Some challenges of Spark that impact the efficiency and performance of jobs:

  • Shuffle Partitions in Wide Transformations
  • Dominating Values in GroupBy(Partition-Skew)
  • Suboptimal Join Strategy for Small Tables

Let’s explore how Adaptive Query Execution (AQE) addresses above mentioned challenges:

Dynamically Coalescing Shuffle Partitions

If we have too few shuffle partitions, each partition might get too much data, which will make the process look sequential. If the memory is insufficient for processing that much data, disk spill or OOM will occur. On the other hand, if we have too many shuffle partitions it will lead to us having too many small tasks causing an overhead on task scheduling and managing.
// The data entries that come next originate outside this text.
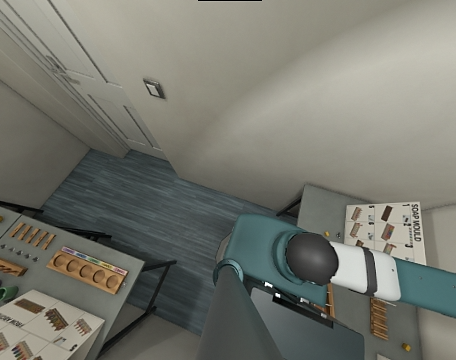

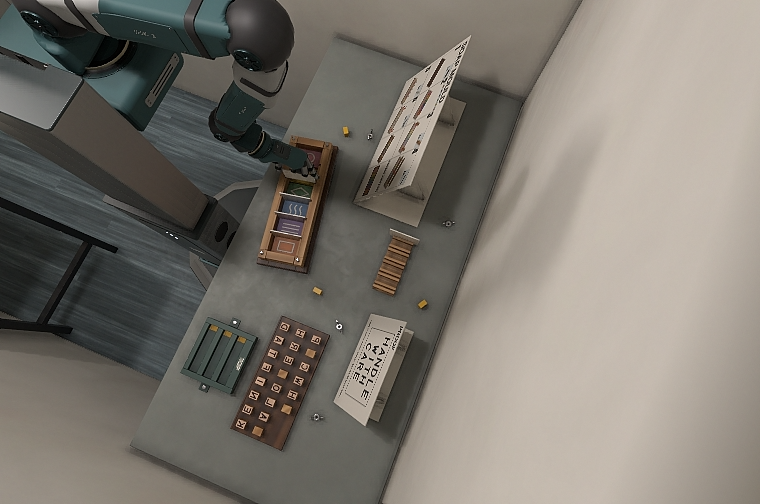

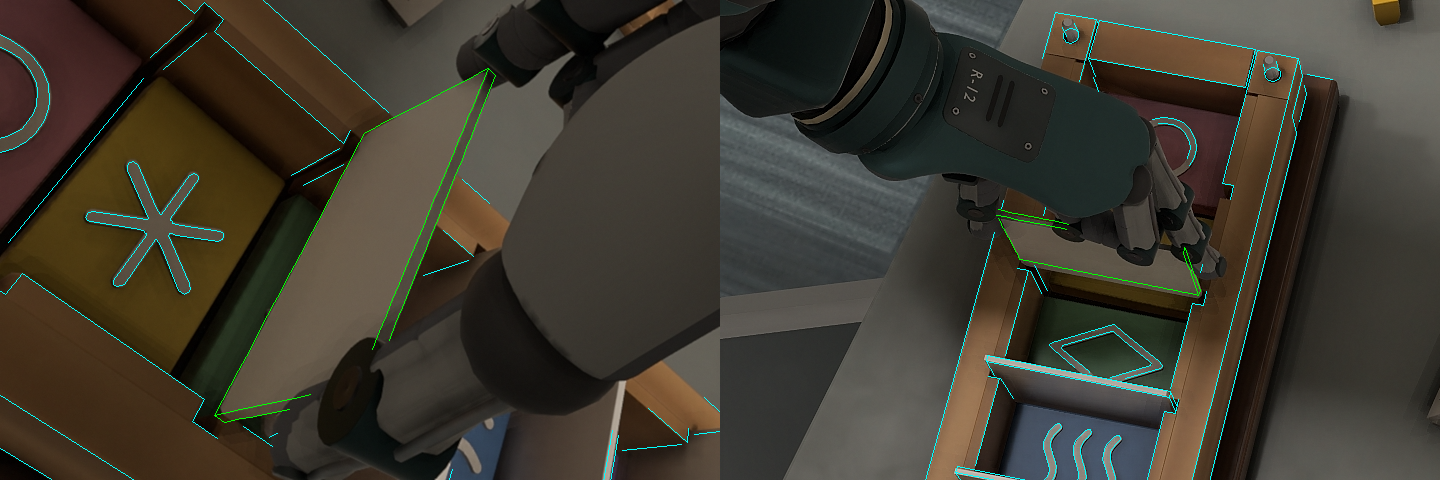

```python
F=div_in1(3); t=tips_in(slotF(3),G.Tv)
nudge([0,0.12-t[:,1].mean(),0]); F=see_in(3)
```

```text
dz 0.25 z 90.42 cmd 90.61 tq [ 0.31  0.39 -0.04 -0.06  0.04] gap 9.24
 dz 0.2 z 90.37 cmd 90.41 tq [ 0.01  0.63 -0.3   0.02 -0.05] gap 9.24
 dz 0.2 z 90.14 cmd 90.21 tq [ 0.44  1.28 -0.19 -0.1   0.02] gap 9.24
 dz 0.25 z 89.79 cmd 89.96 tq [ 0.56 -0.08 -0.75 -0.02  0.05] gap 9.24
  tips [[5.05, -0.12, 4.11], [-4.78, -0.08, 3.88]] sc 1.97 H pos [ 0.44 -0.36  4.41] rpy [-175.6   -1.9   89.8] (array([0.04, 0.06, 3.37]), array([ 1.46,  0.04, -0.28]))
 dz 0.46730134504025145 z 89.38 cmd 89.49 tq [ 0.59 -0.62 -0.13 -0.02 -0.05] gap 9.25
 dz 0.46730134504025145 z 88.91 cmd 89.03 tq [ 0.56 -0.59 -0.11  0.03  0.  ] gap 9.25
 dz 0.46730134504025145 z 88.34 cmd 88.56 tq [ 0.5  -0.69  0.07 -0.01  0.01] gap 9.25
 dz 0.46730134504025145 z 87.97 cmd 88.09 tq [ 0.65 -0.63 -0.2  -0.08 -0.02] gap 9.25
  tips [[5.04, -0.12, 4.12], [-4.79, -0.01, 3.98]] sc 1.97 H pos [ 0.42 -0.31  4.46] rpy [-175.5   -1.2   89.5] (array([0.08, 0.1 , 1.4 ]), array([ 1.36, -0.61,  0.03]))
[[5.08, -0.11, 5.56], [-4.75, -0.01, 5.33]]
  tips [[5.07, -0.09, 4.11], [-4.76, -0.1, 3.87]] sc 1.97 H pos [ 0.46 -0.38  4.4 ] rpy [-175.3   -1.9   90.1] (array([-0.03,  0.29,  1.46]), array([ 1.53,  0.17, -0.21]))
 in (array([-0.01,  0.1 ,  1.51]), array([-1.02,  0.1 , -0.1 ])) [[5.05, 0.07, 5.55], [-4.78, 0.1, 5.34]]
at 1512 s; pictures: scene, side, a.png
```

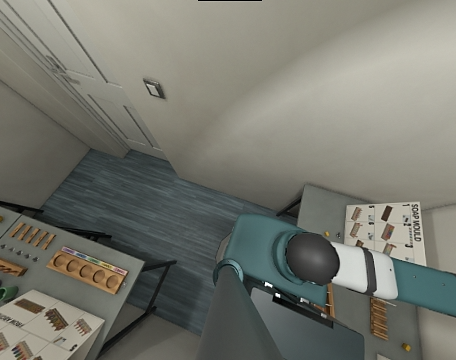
AQE solves the problem of the inadequate number of partitions by setting this value dynamically based on the runtime statistics collected from the completed upstream query stages. AQE starts to coalesce (best effort basis) the smaller partitions to fit the data in the target partition size.

Dynamically Optimizing Skew Joins

In jobs with skewed partitions, the job time becomes the max time taken by that single large (skewed) partition (straggler), although the smaller partitions might have finished sooner.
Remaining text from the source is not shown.